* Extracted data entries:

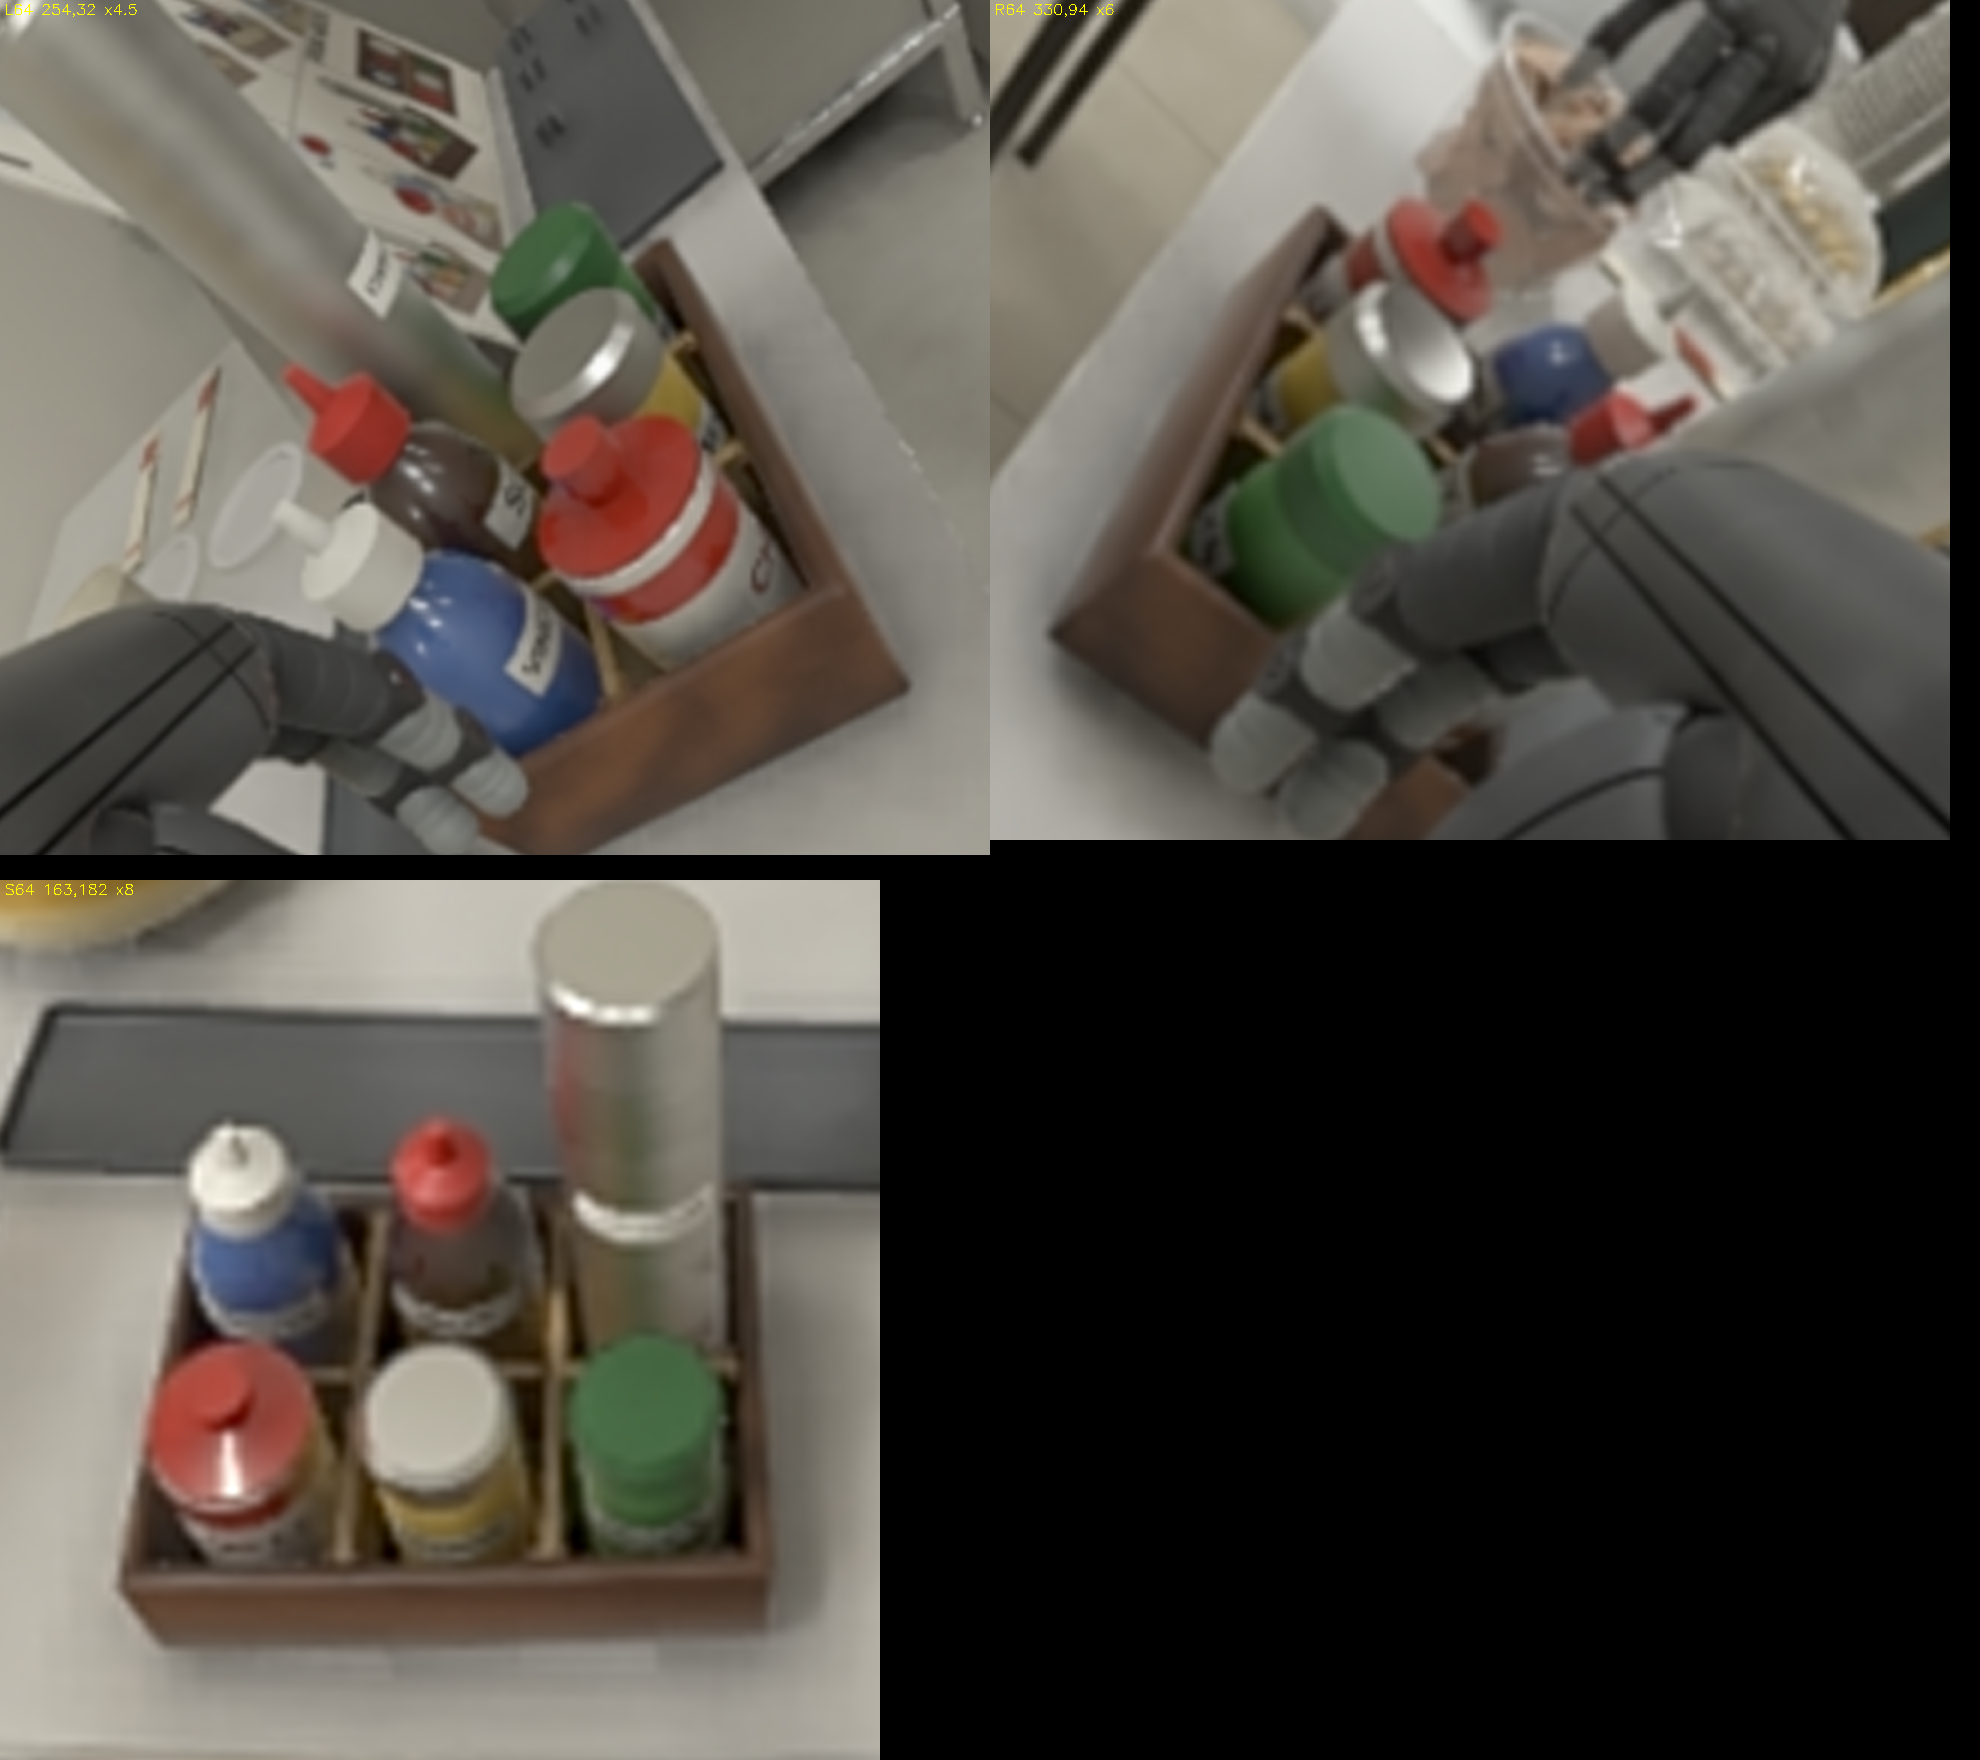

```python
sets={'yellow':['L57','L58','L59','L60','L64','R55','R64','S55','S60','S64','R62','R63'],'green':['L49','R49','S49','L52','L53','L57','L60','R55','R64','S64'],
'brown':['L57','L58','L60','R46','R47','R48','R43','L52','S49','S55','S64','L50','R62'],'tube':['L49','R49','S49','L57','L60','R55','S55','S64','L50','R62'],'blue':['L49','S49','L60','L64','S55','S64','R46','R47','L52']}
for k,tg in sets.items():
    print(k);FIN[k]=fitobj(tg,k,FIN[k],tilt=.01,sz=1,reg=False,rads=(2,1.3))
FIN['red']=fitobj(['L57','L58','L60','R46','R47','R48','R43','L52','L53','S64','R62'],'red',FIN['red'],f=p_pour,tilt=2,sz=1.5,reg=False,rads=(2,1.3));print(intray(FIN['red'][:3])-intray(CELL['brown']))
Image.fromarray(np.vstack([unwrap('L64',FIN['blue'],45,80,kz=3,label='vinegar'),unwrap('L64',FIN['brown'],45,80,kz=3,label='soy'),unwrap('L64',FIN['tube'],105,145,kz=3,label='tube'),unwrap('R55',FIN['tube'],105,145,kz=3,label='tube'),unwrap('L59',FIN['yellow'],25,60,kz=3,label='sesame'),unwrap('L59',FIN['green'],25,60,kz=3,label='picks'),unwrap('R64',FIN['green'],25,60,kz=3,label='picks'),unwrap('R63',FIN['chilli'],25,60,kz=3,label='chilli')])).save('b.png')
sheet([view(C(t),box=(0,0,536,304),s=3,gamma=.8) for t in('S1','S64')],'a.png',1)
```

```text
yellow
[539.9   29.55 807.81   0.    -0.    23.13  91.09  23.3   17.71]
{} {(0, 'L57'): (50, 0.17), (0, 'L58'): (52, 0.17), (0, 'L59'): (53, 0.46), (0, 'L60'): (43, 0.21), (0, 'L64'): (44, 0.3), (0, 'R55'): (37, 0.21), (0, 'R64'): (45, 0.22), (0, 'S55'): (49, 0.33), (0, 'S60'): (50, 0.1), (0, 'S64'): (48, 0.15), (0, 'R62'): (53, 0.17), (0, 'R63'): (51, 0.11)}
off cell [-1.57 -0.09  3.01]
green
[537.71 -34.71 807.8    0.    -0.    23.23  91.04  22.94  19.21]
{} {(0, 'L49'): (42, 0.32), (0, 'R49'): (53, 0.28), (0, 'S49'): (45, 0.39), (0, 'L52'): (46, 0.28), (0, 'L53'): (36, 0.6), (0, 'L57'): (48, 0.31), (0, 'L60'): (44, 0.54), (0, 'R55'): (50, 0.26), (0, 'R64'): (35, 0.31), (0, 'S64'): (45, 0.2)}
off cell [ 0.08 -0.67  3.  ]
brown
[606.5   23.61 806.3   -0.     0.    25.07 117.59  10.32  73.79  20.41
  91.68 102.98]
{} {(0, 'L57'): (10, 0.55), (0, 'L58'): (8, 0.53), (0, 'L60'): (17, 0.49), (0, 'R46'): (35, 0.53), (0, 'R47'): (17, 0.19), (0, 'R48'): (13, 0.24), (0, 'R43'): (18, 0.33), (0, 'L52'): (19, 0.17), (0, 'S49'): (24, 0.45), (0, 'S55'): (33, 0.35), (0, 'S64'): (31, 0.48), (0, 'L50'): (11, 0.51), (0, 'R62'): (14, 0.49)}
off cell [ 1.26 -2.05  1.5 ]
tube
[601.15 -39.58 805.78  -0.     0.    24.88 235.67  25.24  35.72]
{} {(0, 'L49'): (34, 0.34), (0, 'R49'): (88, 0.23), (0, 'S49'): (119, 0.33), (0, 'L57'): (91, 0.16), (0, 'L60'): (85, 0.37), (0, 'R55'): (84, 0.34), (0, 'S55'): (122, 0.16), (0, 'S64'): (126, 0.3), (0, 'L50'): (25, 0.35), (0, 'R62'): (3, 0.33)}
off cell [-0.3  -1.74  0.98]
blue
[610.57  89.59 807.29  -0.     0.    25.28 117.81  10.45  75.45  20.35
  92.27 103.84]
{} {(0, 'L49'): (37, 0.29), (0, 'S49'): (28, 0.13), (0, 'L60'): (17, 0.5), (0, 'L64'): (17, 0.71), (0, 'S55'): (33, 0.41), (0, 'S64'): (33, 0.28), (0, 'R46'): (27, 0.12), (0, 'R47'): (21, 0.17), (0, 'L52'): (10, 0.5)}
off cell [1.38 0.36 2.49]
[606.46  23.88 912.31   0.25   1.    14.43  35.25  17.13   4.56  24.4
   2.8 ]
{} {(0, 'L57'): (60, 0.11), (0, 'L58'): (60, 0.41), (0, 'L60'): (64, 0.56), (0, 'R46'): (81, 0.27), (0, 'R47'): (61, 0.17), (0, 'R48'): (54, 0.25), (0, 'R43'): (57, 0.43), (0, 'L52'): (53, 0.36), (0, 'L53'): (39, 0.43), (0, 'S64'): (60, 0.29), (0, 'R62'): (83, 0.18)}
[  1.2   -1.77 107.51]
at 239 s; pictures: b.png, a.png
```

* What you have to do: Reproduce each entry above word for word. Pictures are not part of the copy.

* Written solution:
```python
sets={'yellow':['L57','L58','L59','L60','L64','R55','R64','S55','S60','S64','R62','R63'],'green':['L49','R49','S49','L52','L53','L57','L60','R55','R64','S64'],
'brown':['L57','L58','L60','R46','R47','R48','R43','L52','S49','S55','S64','L50','R62'],'tube':['L49','R49','S49','L57','L60','R55','S55','S64','L50','R62'],'blue':['L49','S49','L60','L64','S55','S64','R46','R47','L52']}
for k,tg in sets.items():
    print(k);FIN[k]=fitobj(tg,k,FIN[k],tilt=.01,sz=1,reg=False,rads=(2,1.3))
FIN['red']=fitobj(['L57','L58','L60','R46','R47','R48','R43','L52','L53','S64','R62'],'red',FIN['red'],f=p_pour,tilt=2,sz=1.5,reg=False,rads=(2,1.3));print(intray(FIN['red'][:3])-intray(CELL['brown']))
Image.fromarray(np.vstack([unwrap('L64',FIN['blue'],45,80,kz=3,label='vinegar'),unwrap('L64',FIN['brown'],45,80,kz=3,label='soy'),unwrap('L64',FIN['tube'],105,145,kz=3,label='tube'),unwrap('R55',FIN['tube'],105,145,kz=3,label='tube'),unwrap('L59',FIN['yellow'],25,60,kz=3,label='sesame'),unwrap('L59',FIN['green'],25,60,kz=3,label='picks'),unwrap('R64',FIN['green'],25,60,kz=3,label='picks'),unwrap('R63',FIN['chilli'],25,60,kz=3,label='chilli')])).save('b.png')
sheet([view(C(t),box=(0,0,536,304),s=3,gamma=.8) for t in('S1','S64')],'a.png',1)
```

```text
yellow
[539.9   29.55 807.81   0.    -0.    23.13  91.09  23.3   17.71]
{} {(0, 'L57'): (50, 0.17), (0, 'L58'): (52, 0.17), (0, 'L59'): (53, 0.46), (0, 'L60'): (43, 0.21), (0, 'L64'): (44, 0.3), (0, 'R55'): (37, 0.21), (0, 'R64'): (45, 0.22), (0, 'S55'): (49, 0.33), (0, 'S60'): (50, 0.1), (0, 'S64'): (48, 0.15), (0, 'R62'): (53, 0.17), (0, 'R63'): (51, 0.11)}
off cell [-1.57 -0.09  3.01]
green
[537.71 -34.71 807.8    0.    -0.    23.23  91.04  22.94  19.21]
{} {(0, 'L49'): (42, 0.32), (0, 'R49'): (53, 0.28), (0, 'S49'): (45, 0.39), (0, 'L52'): (46, 0.28), (0, 'L53'): (36, 0.6), (0, 'L57'): (48, 0.31), (0, 'L60'): (44, 0.54), (0, 'R55'): (50, 0.26), (0, 'R64'): (35, 0.31), (0, 'S64'): (45, 0.2)}
off cell [ 0.08 -0.67  3.  ]
brown
[606.5   23.61 806.3   -0.     0.    25.07 117.59  10.32  73.79  20.41
  91.68 102.98]
{} {(0, 'L57'): (10, 0.55), (0, 'L58'): (8, 0.53), (0, 'L60'): (17, 0.49), (0, 'R46'): (35, 0.53), (0, 'R47'): (17, 0.19), (0, 'R48'): (13, 0.24), (0, 'R43'): (18, 0.33), (0, 'L52'): (19, 0.17), (0, 'S49'): (24, 0.45), (0, 'S55'): (33, 0.35), (0, 'S64'): (31, 0.48), (0, 'L50'): (11, 0.51), (0, 'R62'): (14, 0.49)}
off cell [ 1.26 -2.05  1.5 ]
tube
[601.15 -39.58 805.78  -0.     0.    24.88 235.67  25.24  35.72]
{} {(0, 'L49'): (34, 0.34), (0, 'R49'): (88, 0.23), (0, 'S49'): (119, 0.33), (0, 'L57'): (91, 0.16), (0, 'L60'): (85, 0.37), (0, 'R55'): (84, 0.34), (0, 'S55'): (122, 0.16), (0, 'S64'): (126, 0.3), (0, 'L50'): (25, 0.35), (0, 'R62'): (3, 0.33)}
off cell [-0.3  -1.74  0.98]
blue
[610.57  89.59 807.29  -0.     0.    25.28 117.81  10.45  75.45  20.35
  92.27 103.84]
{} {(0, 'L49'): (37, 0.29), (0, 'S49'): (28, 0.13), (0, 'L60'): (17, 0.5), (0, 'L64'): (17, 0.71), (0, 'S55'): (33, 0.41), (0, 'S64'): (33, 0.28), (0, 'R46'): (27, 0.12), (0, 'R47'): (21, 0.17), (0, 'L52'): (10, 0.5)}
off cell [1.38 0.36 2.49]
[606.46  23.88 912.31   0.25   1.    14.43  35.25  17.13   4.56  24.4
   2.8 ]
{} {(0, 'L57'): (60, 0.11), (0, 'L58'): (60, 0.41), (0, 'L60'): (64, 0.56), (0, 'R46'): (81, 0.27), (0, 'R47'): (61, 0.17), (0, 'R48'): (54, 0.25), (0, 'R43'): (57, 0.43), (0, 'L52'): (53, 0.36), (0, 'L53'): (39, 0.43), (0, 'S64'): (60, 0.29), (0, 'R62'): (83, 0.18)}
[  1.2   -1.77 107.51]
at 239 s; pictures: b.png, a.png
```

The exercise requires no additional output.